Macbeth also introduces students to the idea that you need to know something about the context of a work of literature in order to inhabit its imaginative world. There are the obvious things that students can research – beliefs about witchcraft in Shakespeare’s England, the Divine Right of Kings, and the status of women – but I also like to show them images of Hell from the ‘doom paintings’ that decorated the walls of medieval churches, to show them that Hell was something that Shakespeare’s audience would have seen as very real and utterly terrifying, and therefore to underline just what Macbeth faces as a result of killing Duncan. There’s a fantastic example in the church of St Peter and St Paul at Chaldon in Surrey. It dates back to the thirteenth century, and depicts the seven deadly sins and the weighing of souls. In one image, the condemned are thrown into a boiling cauldron, with leering demons poking them with giant forks: in another, some poor unfortunate is suspended by his ears while his nether regions are roasted over an open fire. Imagine sitting in church every Sunday, looking at pictures of flame-grilled genitals and eternal torture: that’s what Macbeth has in store for him. The other thing I like to get them to do is to find out when Macbeth was first performed, and then to find out the date of the Gunpowder Plot. Why would James I have been so keen on a play that points out the evils of regicide? You can see the students putting the dates together. Oh.

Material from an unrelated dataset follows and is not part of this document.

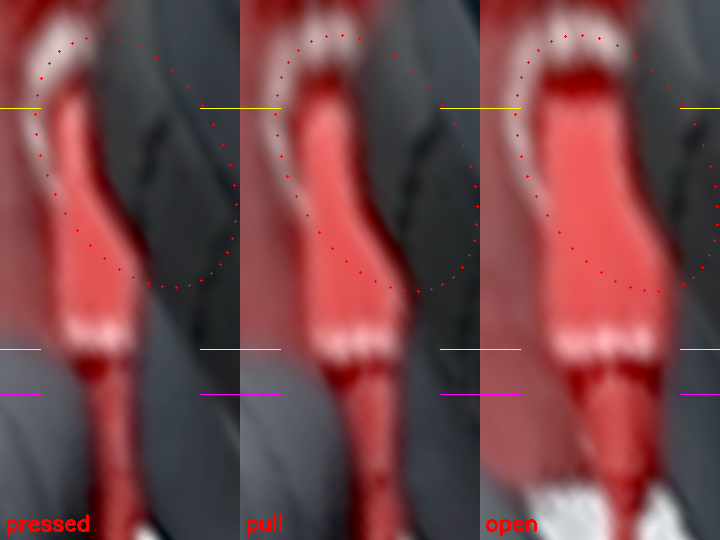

Doom mural at St Peter and St Paul, Chaldon (Source: Peter Trimming at Geograph Britain and Ireland; licensed for reuse under Creative Commons)

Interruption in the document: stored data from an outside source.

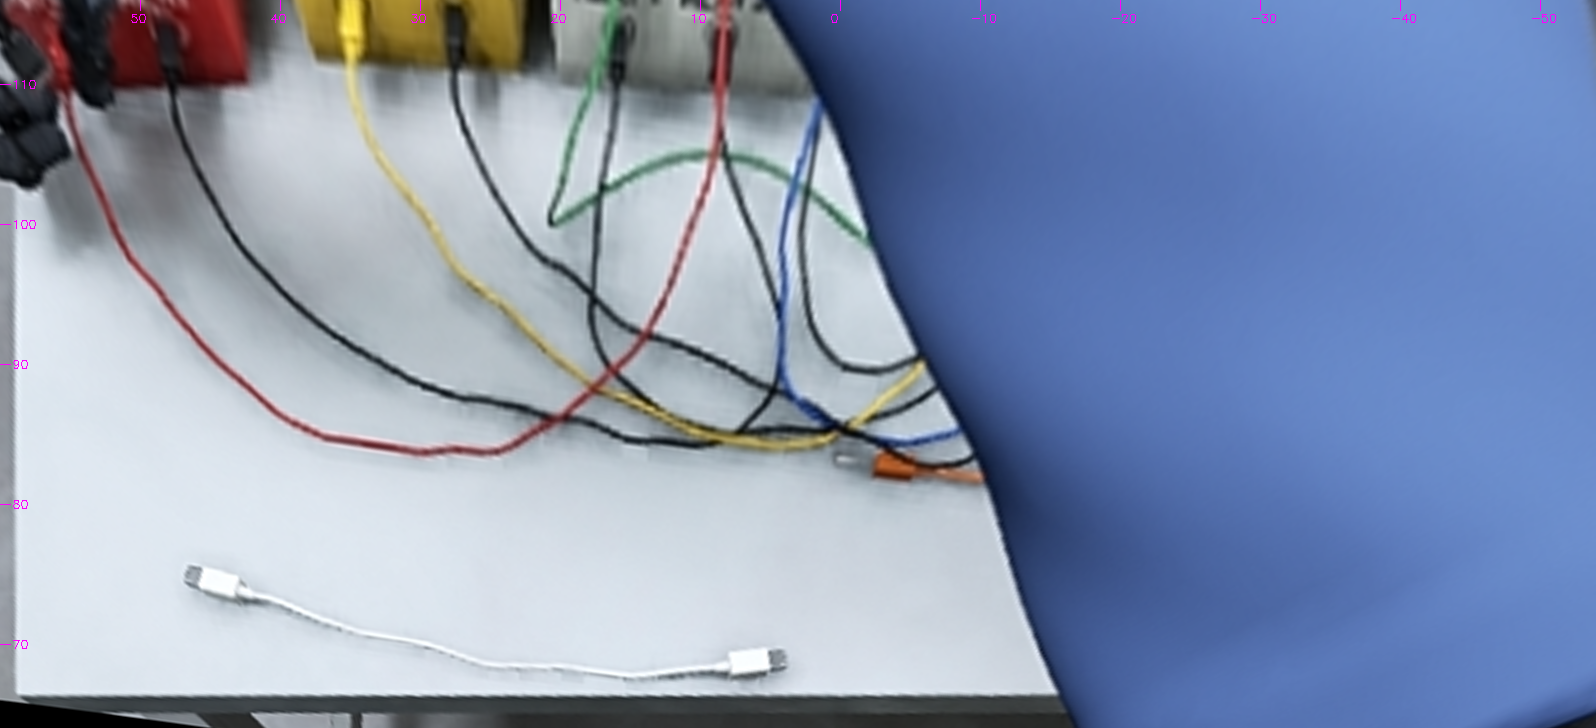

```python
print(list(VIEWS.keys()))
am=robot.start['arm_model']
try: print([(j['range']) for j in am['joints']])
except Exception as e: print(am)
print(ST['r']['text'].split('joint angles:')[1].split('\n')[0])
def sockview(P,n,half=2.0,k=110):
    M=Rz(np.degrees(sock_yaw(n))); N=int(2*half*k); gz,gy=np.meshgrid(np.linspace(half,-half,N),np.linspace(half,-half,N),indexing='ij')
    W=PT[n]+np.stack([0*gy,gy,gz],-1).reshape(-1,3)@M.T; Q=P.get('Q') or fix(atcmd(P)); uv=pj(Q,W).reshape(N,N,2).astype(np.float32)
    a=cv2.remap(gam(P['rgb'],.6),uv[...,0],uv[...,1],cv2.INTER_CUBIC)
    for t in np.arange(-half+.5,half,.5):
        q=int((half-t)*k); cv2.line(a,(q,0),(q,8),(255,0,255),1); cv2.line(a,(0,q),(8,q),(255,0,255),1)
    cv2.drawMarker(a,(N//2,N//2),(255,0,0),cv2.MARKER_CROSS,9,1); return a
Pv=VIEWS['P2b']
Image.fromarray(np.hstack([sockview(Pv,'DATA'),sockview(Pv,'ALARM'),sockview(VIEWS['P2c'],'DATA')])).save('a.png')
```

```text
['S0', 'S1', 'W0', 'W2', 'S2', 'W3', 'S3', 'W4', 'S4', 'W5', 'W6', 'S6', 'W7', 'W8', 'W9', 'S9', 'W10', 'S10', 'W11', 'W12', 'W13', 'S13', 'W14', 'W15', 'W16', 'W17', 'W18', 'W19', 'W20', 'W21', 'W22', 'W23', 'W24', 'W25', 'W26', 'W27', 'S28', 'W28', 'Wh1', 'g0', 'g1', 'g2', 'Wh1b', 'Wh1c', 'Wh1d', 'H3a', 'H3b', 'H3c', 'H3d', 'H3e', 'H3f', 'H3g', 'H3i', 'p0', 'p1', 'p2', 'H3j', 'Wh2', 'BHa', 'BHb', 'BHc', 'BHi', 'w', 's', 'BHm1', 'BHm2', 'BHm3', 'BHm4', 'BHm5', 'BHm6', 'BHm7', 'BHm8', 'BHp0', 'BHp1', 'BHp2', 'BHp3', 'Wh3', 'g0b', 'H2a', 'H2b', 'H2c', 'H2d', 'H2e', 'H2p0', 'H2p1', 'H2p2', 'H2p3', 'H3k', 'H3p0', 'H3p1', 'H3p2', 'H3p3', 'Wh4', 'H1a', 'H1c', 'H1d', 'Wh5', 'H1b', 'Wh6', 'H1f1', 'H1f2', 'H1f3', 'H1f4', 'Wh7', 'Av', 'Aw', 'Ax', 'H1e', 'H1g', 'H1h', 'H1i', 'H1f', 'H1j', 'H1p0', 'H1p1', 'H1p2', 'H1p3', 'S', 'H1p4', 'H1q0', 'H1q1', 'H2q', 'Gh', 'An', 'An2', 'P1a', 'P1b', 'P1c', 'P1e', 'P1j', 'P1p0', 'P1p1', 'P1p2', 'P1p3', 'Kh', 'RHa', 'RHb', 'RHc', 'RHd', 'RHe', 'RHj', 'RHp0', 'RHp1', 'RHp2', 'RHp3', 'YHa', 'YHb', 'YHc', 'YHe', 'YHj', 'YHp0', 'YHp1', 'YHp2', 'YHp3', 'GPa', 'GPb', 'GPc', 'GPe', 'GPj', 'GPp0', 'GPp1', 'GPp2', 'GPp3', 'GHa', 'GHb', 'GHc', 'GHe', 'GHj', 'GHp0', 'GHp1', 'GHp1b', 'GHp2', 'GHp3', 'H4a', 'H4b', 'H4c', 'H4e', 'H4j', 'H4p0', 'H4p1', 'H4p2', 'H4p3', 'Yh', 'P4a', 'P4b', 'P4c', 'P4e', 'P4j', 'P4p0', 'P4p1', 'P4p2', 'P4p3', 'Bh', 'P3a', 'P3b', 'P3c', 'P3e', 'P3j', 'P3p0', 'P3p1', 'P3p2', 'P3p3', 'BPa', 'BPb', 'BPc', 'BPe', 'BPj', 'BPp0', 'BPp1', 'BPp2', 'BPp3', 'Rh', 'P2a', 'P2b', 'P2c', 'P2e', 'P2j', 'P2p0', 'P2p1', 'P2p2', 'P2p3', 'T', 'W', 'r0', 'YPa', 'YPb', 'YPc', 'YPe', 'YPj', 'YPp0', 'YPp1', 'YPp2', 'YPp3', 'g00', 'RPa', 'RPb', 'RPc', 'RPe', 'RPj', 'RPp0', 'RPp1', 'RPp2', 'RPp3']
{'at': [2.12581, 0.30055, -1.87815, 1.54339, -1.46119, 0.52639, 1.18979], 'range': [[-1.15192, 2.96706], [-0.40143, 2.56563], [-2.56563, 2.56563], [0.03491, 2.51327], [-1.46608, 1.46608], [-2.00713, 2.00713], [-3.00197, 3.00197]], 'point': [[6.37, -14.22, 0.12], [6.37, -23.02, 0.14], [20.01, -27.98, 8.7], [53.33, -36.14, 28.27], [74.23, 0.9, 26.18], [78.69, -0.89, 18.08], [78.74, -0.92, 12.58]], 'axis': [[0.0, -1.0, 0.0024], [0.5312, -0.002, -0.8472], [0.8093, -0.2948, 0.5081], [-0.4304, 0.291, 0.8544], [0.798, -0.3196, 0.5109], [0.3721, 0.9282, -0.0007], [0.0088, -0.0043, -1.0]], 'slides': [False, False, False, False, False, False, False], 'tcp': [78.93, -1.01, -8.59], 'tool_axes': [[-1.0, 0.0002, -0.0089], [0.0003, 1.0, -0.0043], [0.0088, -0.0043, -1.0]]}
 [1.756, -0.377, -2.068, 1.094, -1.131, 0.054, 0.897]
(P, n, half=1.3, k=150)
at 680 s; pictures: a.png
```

The main problem I have with Macbeth is that it jumps the shark. There are the brilliant early scenes with Lady Macbeth, the murder of Duncan, the unravelling of Macbeth’s mind, the breakdown of his relationship with his wife (look at how he tells her, just before the murder of Banquo, to ‘be innocent of the knowledge, dearest chuck’, and contrast it with how much he needed her earlier in the play). There’s the chaos unleashed in Scotland, the banquet scene, and Macbeth’s return to the witches. And then there’s that tedious conversation between Malcolm and Macduff, and the unravelling of the second set of prophecies. And it’s all a bit rubbish. I remember sitting in a Year Eleven lesson when I was studying Macbeth for GCSE, and thinking, ‘is that it?’ Some verbal quibbling about a C-section, and a group of men cutting down branches? Compared with the end of King Lear, it seems contrived, a bit of a trick. You’d tell him to go back and have another go, if you were his beta reader.

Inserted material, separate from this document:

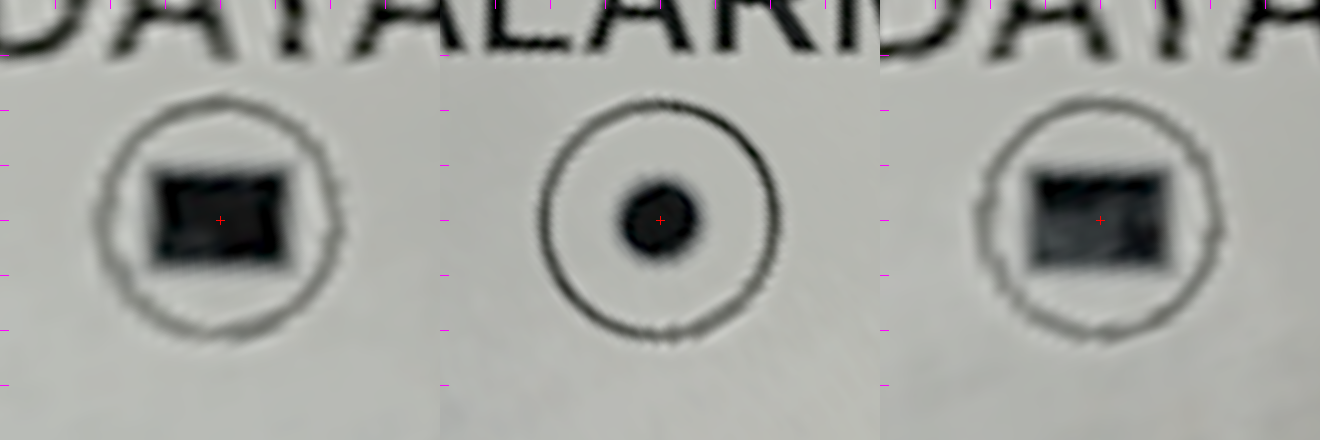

I expect you know that Fleance, in Roman Polanski’s 1971 version of Macbeth, was played by Keith Chegwin, later of Swap Shop, Cheggers Plays Pop and, after several years in the wilderness, the Channel 5 gameshow Naked Jungle. Did you know, though, that Paul Farley wrote a poem about Chegwin’s role? It’s here, at the Poetry Society website. The most atmospheric Macbeth I’ve ever seen: the production in the crypt of the Norman church of St Peter in the East in Oxford, now the library of St Edmund Hall. It was December 1991, the end of my first term, and there were actual bats flapping around. And my favourite Macbeth-related moment: back in 2017, when we were driving up to Orkney, we passed through Birnam, and a group of forestry workers were cutting down trees.